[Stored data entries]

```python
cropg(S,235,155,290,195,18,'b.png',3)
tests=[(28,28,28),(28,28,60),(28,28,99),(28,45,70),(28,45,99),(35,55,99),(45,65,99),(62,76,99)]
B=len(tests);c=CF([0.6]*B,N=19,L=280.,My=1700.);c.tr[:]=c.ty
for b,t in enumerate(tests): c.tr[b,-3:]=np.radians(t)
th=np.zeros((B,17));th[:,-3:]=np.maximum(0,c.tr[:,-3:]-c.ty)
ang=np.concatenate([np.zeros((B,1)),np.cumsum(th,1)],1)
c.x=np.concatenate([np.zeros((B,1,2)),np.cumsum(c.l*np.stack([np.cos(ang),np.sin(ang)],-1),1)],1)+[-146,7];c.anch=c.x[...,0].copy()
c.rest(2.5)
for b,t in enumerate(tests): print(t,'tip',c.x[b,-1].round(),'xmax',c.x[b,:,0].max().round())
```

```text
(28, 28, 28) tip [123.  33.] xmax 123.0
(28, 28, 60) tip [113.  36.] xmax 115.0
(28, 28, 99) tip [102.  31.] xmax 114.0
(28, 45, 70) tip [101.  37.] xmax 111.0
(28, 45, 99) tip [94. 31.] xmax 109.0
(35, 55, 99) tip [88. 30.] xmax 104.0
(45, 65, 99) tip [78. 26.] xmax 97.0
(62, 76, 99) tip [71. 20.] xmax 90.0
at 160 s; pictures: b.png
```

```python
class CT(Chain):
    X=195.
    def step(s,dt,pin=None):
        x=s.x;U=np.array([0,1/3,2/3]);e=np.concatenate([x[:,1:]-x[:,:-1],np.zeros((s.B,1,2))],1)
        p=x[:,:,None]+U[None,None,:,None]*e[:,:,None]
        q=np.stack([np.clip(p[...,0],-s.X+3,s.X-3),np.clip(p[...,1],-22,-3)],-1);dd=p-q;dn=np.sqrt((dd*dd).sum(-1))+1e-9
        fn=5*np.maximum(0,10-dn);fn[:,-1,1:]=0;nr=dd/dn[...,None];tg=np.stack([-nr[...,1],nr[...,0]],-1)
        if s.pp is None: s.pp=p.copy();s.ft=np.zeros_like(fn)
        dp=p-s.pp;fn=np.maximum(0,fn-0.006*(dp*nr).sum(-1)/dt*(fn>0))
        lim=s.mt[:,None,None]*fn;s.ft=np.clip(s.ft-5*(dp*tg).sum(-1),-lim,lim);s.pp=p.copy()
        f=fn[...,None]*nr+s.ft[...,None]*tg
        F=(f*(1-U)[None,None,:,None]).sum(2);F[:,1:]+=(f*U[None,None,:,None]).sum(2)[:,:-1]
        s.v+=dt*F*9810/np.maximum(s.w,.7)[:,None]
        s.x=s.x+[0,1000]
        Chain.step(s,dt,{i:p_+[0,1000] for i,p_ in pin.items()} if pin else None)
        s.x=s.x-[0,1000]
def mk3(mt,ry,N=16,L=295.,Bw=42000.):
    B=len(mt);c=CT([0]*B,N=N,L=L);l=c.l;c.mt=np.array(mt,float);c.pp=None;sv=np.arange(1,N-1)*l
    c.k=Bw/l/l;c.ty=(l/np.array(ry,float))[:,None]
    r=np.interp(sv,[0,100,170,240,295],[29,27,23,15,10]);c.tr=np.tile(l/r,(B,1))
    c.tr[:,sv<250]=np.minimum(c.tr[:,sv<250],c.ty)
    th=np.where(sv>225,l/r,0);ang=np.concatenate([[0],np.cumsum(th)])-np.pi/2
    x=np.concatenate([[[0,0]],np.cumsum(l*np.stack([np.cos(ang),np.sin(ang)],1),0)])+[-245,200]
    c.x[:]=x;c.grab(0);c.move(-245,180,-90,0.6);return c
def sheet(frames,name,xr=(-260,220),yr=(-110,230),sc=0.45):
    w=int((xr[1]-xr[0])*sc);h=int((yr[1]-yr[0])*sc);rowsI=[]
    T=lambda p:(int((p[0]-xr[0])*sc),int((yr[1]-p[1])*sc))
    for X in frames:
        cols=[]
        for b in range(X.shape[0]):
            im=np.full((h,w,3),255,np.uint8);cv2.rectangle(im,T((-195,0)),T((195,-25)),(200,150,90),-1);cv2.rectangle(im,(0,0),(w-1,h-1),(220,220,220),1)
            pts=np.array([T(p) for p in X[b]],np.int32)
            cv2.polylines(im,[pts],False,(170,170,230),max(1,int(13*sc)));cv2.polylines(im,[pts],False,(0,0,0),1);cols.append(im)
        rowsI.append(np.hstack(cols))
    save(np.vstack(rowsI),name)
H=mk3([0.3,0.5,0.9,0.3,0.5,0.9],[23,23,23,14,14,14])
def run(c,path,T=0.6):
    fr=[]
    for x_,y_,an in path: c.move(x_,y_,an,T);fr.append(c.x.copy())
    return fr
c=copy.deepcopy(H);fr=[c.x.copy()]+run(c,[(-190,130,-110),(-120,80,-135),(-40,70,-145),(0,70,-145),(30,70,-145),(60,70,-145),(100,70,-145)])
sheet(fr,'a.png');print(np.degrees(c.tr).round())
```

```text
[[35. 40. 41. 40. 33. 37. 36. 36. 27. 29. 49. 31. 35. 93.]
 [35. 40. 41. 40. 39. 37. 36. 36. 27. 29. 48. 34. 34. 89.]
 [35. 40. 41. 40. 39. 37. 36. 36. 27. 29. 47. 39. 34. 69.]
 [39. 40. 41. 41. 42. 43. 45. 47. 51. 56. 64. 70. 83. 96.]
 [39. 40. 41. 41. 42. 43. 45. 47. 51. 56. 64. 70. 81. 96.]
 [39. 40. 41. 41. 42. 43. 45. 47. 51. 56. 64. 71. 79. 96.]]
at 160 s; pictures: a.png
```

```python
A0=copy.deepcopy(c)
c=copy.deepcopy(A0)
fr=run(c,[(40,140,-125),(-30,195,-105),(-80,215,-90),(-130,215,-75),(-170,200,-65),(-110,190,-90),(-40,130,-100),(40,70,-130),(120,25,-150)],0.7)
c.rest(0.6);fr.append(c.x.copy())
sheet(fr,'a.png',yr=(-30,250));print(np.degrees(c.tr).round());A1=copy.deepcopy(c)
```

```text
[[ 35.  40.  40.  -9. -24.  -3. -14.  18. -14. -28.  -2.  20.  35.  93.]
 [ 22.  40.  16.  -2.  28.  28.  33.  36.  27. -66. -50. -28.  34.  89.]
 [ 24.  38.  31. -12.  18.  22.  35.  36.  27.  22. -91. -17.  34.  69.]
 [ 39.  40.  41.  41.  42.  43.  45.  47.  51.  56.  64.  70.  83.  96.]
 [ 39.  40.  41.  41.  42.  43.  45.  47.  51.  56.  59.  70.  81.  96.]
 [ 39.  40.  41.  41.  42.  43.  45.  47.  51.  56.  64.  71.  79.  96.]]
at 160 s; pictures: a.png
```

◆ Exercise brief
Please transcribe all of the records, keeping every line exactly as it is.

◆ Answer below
```python
cropg(S,235,155,290,195,18,'b.png',3)
tests=[(28,28,28),(28,28,60),(28,28,99),(28,45,70),(28,45,99),(35,55,99),(45,65,99),(62,76,99)]
B=len(tests);c=CF([0.6]*B,N=19,L=280.,My=1700.);c.tr[:]=c.ty
for b,t in enumerate(tests): c.tr[b,-3:]=np.radians(t)
th=np.zeros((B,17));th[:,-3:]=np.maximum(0,c.tr[:,-3:]-c.ty)
ang=np.concatenate([np.zeros((B,1)),np.cumsum(th,1)],1)
c.x=np.concatenate([np.zeros((B,1,2)),np.cumsum(c.l*np.stack([np.cos(ang),np.sin(ang)],-1),1)],1)+[-146,7];c.anch=c.x[...,0].copy()
c.rest(2.5)
for b,t in enumerate(tests): print(t,'tip',c.x[b,-1].round(),'xmax',c.x[b,:,0].max().round())
```

```text
(28, 28, 28) tip [123.  33.] xmax 123.0
(28, 28, 60) tip [113.  36.] xmax 115.0
(28, 28, 99) tip [102.  31.] xmax 114.0
(28, 45, 70) tip [101.  37.] xmax 111.0
(28, 45, 99) tip [94. 31.] xmax 109.0
(35, 55, 99) tip [88. 30.] xmax 104.0
(45, 65, 99) tip [78. 26.] xmax 97.0
(62, 76, 99) tip [71. 20.] xmax 90.0
at 160 s; pictures: b.png
```

```python
class CT(Chain):
    X=195.
    def step(s,dt,pin=None):
        x=s.x;U=np.array([0,1/3,2/3]);e=np.concatenate([x[:,1:]-x[:,:-1],np.zeros((s.B,1,2))],1)
        p=x[:,:,None]+U[None,None,:,None]*e[:,:,None]
        q=np.stack([np.clip(p[...,0],-s.X+3,s.X-3),np.clip(p[...,1],-22,-3)],-1);dd=p-q;dn=np.sqrt((dd*dd).sum(-1))+1e-9
        fn=5*np.maximum(0,10-dn);fn[:,-1,1:]=0;nr=dd/dn[...,None];tg=np.stack([-nr[...,1],nr[...,0]],-1)
        if s.pp is None: s.pp=p.copy();s.ft=np.zeros_like(fn)
        dp=p-s.pp;fn=np.maximum(0,fn-0.006*(dp*nr).sum(-1)/dt*(fn>0))
        lim=s.mt[:,None,None]*fn;s.ft=np.clip(s.ft-5*(dp*tg).sum(-1),-lim,lim);s.pp=p.copy()
        f=fn[...,None]*nr+s.ft[...,None]*tg
        F=(f*(1-U)[None,None,:,None]).sum(2);F[:,1:]+=(f*U[None,None,:,None]).sum(2)[:,:-1]
        s.v+=dt*F*9810/np.maximum(s.w,.7)[:,None]
        s.x=s.x+[0,1000]
        Chain.step(s,dt,{i:p_+[0,1000] for i,p_ in pin.items()} if pin else None)
        s.x=s.x-[0,1000]
def mk3(mt,ry,N=16,L=295.,Bw=42000.):
    B=len(mt);c=CT([0]*B,N=N,L=L);l=c.l;c.mt=np.array(mt,float);c.pp=None;sv=np.arange(1,N-1)*l
    c.k=Bw/l/l;c.ty=(l/np.array(ry,float))[:,None]
    r=np.interp(sv,[0,100,170,240,295],[29,27,23,15,10]);c.tr=np.tile(l/r,(B,1))
    c.tr[:,sv<250]=np.minimum(c.tr[:,sv<250],c.ty)
    th=np.where(sv>225,l/r,0);ang=np.concatenate([[0],np.cumsum(th)])-np.pi/2
    x=np.concatenate([[[0,0]],np.cumsum(l*np.stack([np.cos(ang),np.sin(ang)],1),0)])+[-245,200]
    c.x[:]=x;c.grab(0);c.move(-245,180,-90,0.6);return c
def sheet(frames,name,xr=(-260,220),yr=(-110,230),sc=0.45):
    w=int((xr[1]-xr[0])*sc);h=int((yr[1]-yr[0])*sc);rowsI=[]
    T=lambda p:(int((p[0]-xr[0])*sc),int((yr[1]-p[1])*sc))
    for X in frames:
        cols=[]
        for b in range(X.shape[0]):
            im=np.full((h,w,3),255,np.uint8);cv2.rectangle(im,T((-195,0)),T((195,-25)),(200,150,90),-1);cv2.rectangle(im,(0,0),(w-1,h-1),(220,220,220),1)
            pts=np.array([T(p) for p in X[b]],np.int32)
            cv2.polylines(im,[pts],False,(170,170,230),max(1,int(13*sc)));cv2.polylines(im,[pts],False,(0,0,0),1);cols.append(im)
        rowsI.append(np.hstack(cols))
    save(np.vstack(rowsI),name)
H=mk3([0.3,0.5,0.9,0.3,0.5,0.9],[23,23,23,14,14,14])
def run(c,path,T=0.6):
    fr=[]
    for x_,y_,an in path: c.move(x_,y_,an,T);fr.append(c.x.copy())
    return fr
c=copy.deepcopy(H);fr=[c.x.copy()]+run(c,[(-190,130,-110),(-120,80,-135),(-40,70,-145),(0,70,-145),(30,70,-145),(60,70,-145),(100,70,-145)])
sheet(fr,'a.png');print(np.degrees(c.tr).round())
```

```text
[[35. 40. 41. 40. 33. 37. 36. 36. 27. 29. 49. 31. 35. 93.]
 [35. 40. 41. 40. 39. 37. 36. 36. 27. 29. 48. 34. 34. 89.]
 [35. 40. 41. 40. 39. 37. 36. 36. 27. 29. 47. 39. 34. 69.]
 [39. 40. 41. 41. 42. 43. 45. 47. 51. 56. 64. 70. 83. 96.]
 [39. 40. 41. 41. 42. 43. 45. 47. 51. 56. 64. 70. 81. 96.]
 [39. 40. 41. 41. 42. 43. 45. 47. 51. 56. 64. 71. 79. 96.]]
at 160 s; pictures: a.png
```

```python
A0=copy.deepcopy(c)
c=copy.deepcopy(A0)
fr=run(c,[(40,140,-125),(-30,195,-105),(-80,215,-90),(-130,215,-75),(-170,200,-65),(-110,190,-90),(-40,130,-100),(40,70,-130),(120,25,-150)],0.7)
c.rest(0.6);fr.append(c.x.copy())
sheet(fr,'a.png',yr=(-30,250));print(np.degrees(c.tr).round());A1=copy.deepcopy(c)
```

```text
[[ 35.  40.  40.  -9. -24.  -3. -14.  18. -14. -28.  -2.  20.  35.  93.]
 [ 22.  40.  16.  -2.  28.  28.  33.  36.  27. -66. -50. -28.  34.  89.]
 [ 24.  38.  31. -12.  18.  22.  35.  36.  27.  22. -91. -17.  34.  69.]
 [ 39.  40.  41.  41.  42.  43.  45.  47.  51.  56.  64.  70.  83.  96.]
 [ 39.  40.  41.  41.  42.  43.  45.  47.  51.  56.  59.  70.  81.  96.]
 [ 39.  40.  41.  41.  42.  43.  45.  47.  51.  56.  64.  71.  79.  96.]]
at 160 s; pictures: a.png
```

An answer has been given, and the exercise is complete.